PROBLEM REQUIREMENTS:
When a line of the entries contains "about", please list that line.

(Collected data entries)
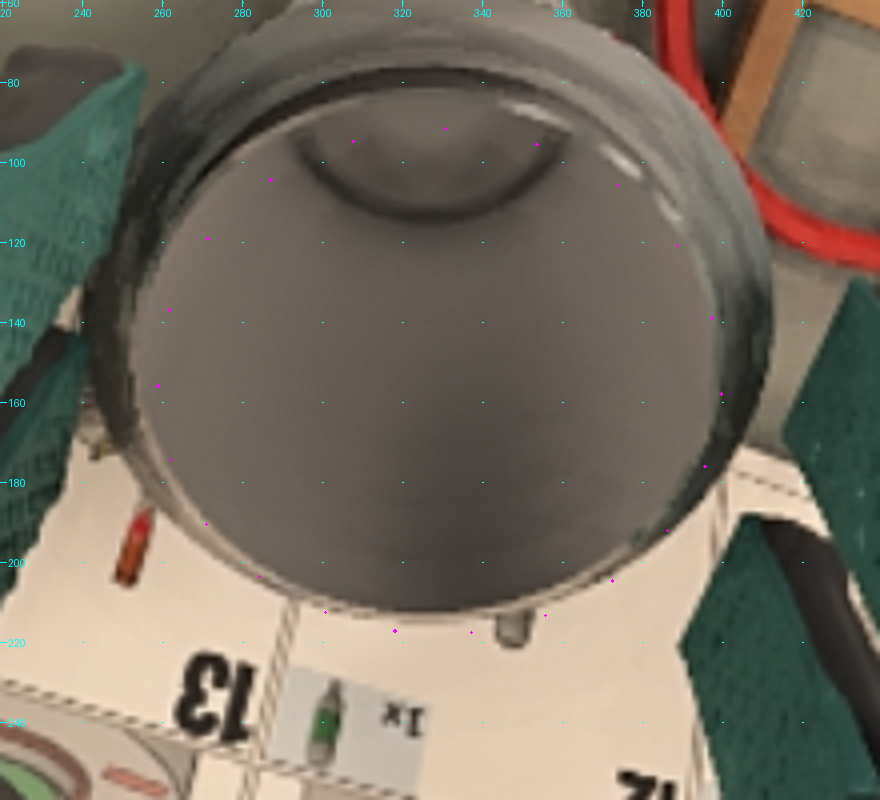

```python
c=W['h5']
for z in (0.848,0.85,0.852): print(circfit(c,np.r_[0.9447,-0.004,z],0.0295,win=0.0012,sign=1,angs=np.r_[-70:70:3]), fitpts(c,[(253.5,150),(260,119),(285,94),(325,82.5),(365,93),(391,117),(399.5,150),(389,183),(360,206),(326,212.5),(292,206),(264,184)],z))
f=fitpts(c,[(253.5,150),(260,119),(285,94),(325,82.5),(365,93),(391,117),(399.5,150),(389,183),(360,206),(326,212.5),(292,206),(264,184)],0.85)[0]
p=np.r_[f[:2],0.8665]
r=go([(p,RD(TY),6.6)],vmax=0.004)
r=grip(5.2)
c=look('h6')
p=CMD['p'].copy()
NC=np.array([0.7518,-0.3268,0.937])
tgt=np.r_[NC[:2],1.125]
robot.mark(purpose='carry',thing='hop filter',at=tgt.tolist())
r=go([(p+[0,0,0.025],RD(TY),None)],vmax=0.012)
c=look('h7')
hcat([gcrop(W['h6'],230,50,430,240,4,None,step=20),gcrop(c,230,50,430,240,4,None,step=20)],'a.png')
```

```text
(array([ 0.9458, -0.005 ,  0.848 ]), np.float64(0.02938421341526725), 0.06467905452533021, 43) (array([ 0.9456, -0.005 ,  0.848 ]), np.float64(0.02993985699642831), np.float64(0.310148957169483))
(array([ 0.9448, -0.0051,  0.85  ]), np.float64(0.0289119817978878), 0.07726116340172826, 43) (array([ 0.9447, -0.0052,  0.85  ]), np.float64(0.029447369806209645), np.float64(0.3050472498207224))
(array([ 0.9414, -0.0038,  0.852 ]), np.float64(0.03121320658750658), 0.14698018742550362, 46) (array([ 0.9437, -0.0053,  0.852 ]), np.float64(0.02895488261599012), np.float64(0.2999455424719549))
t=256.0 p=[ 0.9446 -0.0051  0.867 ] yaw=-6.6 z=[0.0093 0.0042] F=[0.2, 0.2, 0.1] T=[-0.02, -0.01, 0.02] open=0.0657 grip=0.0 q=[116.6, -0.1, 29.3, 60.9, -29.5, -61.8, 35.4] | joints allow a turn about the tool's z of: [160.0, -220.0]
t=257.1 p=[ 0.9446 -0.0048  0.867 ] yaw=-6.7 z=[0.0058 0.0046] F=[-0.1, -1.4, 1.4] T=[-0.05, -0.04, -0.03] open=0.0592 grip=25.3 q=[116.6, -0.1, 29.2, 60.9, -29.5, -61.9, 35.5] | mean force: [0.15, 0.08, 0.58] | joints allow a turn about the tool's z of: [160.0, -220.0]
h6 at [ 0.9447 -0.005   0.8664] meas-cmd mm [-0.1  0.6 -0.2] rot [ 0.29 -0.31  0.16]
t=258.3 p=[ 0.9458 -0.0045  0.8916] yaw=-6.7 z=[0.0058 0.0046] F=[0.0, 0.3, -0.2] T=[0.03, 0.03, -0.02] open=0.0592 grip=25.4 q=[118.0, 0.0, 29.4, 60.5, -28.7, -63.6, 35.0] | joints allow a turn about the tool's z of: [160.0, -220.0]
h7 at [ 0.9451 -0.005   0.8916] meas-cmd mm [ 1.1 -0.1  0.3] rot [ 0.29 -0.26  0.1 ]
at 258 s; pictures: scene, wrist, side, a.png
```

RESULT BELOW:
t=256.0 p=[ 0.9446 -0.0051  0.867 ] yaw=-6.6 z=[0.0093 0.0042] F=[0.2, 0.2, 0.1] T=[-0.02, -0.01, 0.02] open=0.0657 grip=0.0 q=[116.6, -0.1, 29.3, 60.9, -29.5, -61.8, 35.4] | joints allow a turn about the tool's z of: [160.0, -220.0]
t=257.1 p=[ 0.9446 -0.0048  0.867 ] yaw=-6.7 z=[0.0058 0.0046] F=[-0.1, -1.4, 1.4] T=[-0.05, -0.04, -0.03] open=0.0592 grip=25.3 q=[116.6, -0.1, 29.2, 60.9, -29.5, -61.9, 35.5] | mean force: [0.15, 0.08, 0.58] | joints allow a turn about the tool's z of: [160.0, -220.0]
t=258.3 p=[ 0.9458 -0.0045  0.8916] yaw=-6.7 z=[0.0058 0.0046] F=[0.0, 0.3, -0.2] T=[0.03, 0.03, -0.02] open=0.0592 grip=25.4 q=[118.0, 0.0, 29.4, 60.5, -28.7, -63.6, 35.0] | joints allow a turn about the tool's z of: [160.0, -220.0]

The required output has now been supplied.